I would still invite them, but I would make it very clear that you’ll understand completely if they can’t make it – if it is genuinely a financial hardship for them, they shouldn’t feel obligated to attend.
Post # 6
We had a really similar situation with DH uncles and aunts. His mother was behind a lot of it, but his entire family was annoyed that we were getting married in our state and that they would have to travel in if they wanted to attend, they weren’t the only ones having to travel either, but they thought they were the only ones who mattered, we researched and found the cheapest hotels and it still wasn’t good enough. They ended up saying they were coming but when invites went out none of them sent back the RSVP’s, so we had to chase them and all said and done they said it was too far, all 8 of them live all over the place too ( whatever) but it didn’t stop one of the uncles from driving 7 hours to just show up unannouced with his children to our RD . Some people are just crazy and want to start problems. I say just go and invite them and ignore their BS, because all said and done, if they are having such an issue about it now then they probably won’t come, and that will be a blessing for you. I would also stop trying to help them with their travel if they are going to be ungrateful and catty towards you and your FI.
Post # 7
they’re family, so you should still invite them. just ignore whatever they say about the wedding, and ask your mom or someone to field all of their questions. if travelling to NY is as much a problem as they’re letting on, they won’t go. it sounds like they just want to complain though, so try to pass them on to someone else to listen to it!
Post # 8
@youhavemyheart:I am considering a destination wedding because I do not want 2 of my uncles to come. Both of them are broke, abuse alcohol and they would complain about how lavish my lifestyle is and how I should do more for them (we are not rich, I consider myself middle class-upper middle class). So, to avoid hearing their stupid comments I will have a wedding full of friends and family that are suppotive and normal. I would advise you to do what makes you happy. If they are full of complaints and drama, leave them at the house! You won’t regret it.
Post # 9
Seriously, they’re not entitled to any bending from you. If it’s too far for them to travel, then they can stay home. Period. I think you should invite them, but if they complain again after being invited just tell them you’re not discussing it anymore and leave the room.
Post # 10
I did not invite one of my cousins because he is back with his crazy ex-wife. She has caused all kinds of problems in the family in the past and no one could believe that he was taking her back. I explained to my Aunt that her and her other 3 children would be invited but due to past issues I wasn’t inviting my other cousin. It was no biggie.

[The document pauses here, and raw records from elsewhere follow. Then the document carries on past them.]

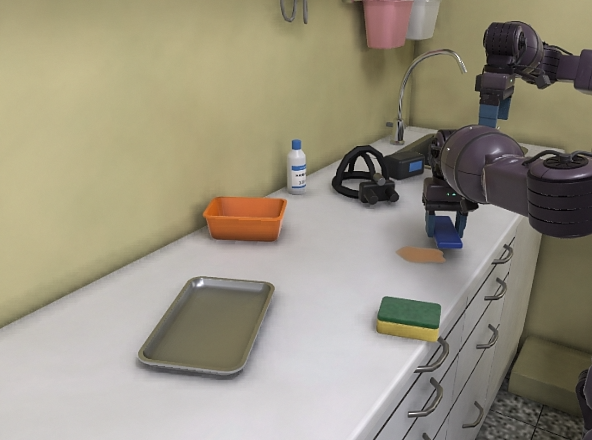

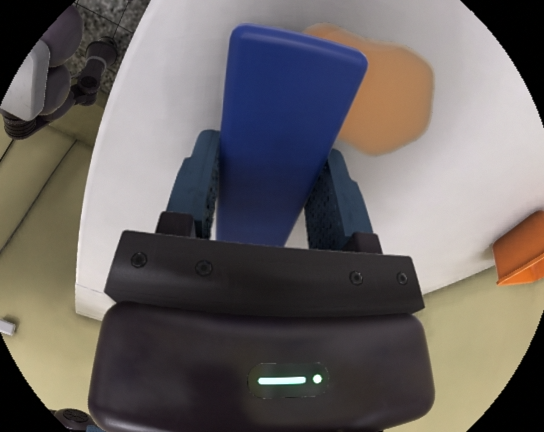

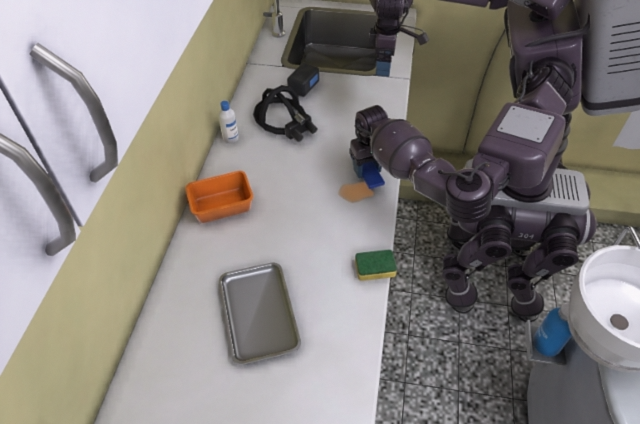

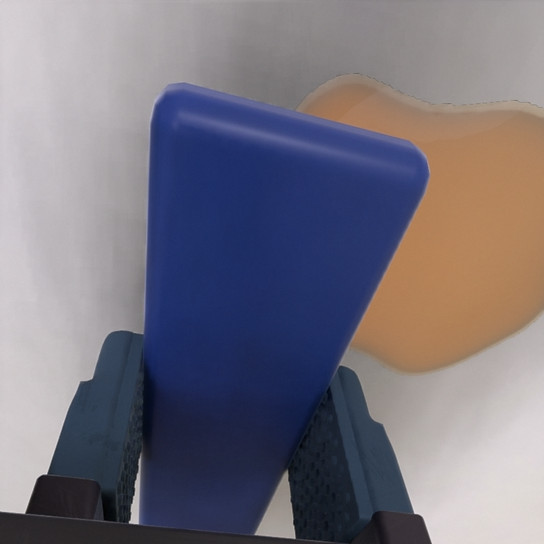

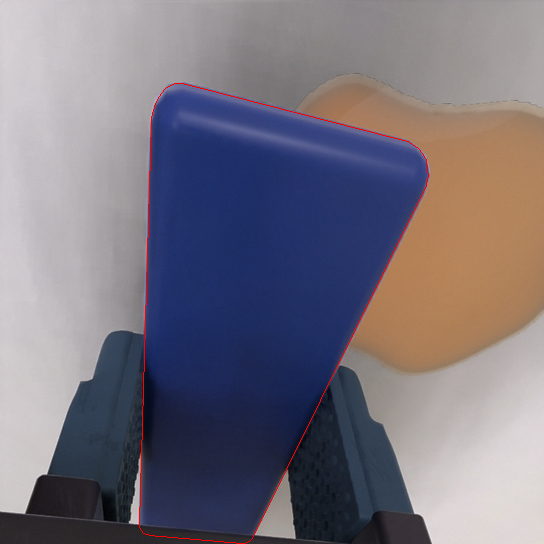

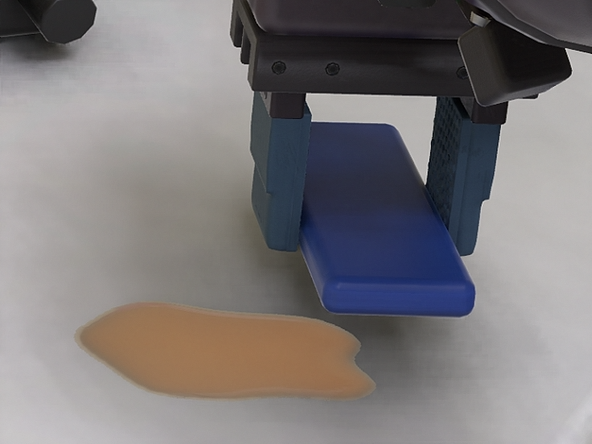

Now I also didn’t invite one of my Aunts. I invited her ex-husband, my Uncle, because we are much closer, needless to say, there was some backlash and some negative FB chatter between family members. I however just stuck to the thought process that it was my day and I wanted the people that I loved the most there with me. It’s all good now and it blew over quickly.
Post # 11
I agree with other bees in that if you’ve already talked to them about the wedding, send out an invite and see what the RSVPs are.
However, I would be frank and upfront with them the next time they start this line of snarky questioning, telling them that x is the location for xyz reasons, there’s no negotiation on it, and if it’s too much of a burden then you’re sure to miss them at the wedding. They’re adults, they should grow up. My father’s not invited to my wedding. I’ve emailed a few of his sisters/brothers letting them know that I’d like them there, but if it’s too awkward of a situation for them (not being able to share the details with him as he is NOT to show up with one of them) then I entirely understand them not coming. Put the ball in their court and then they can make their decision and live with it.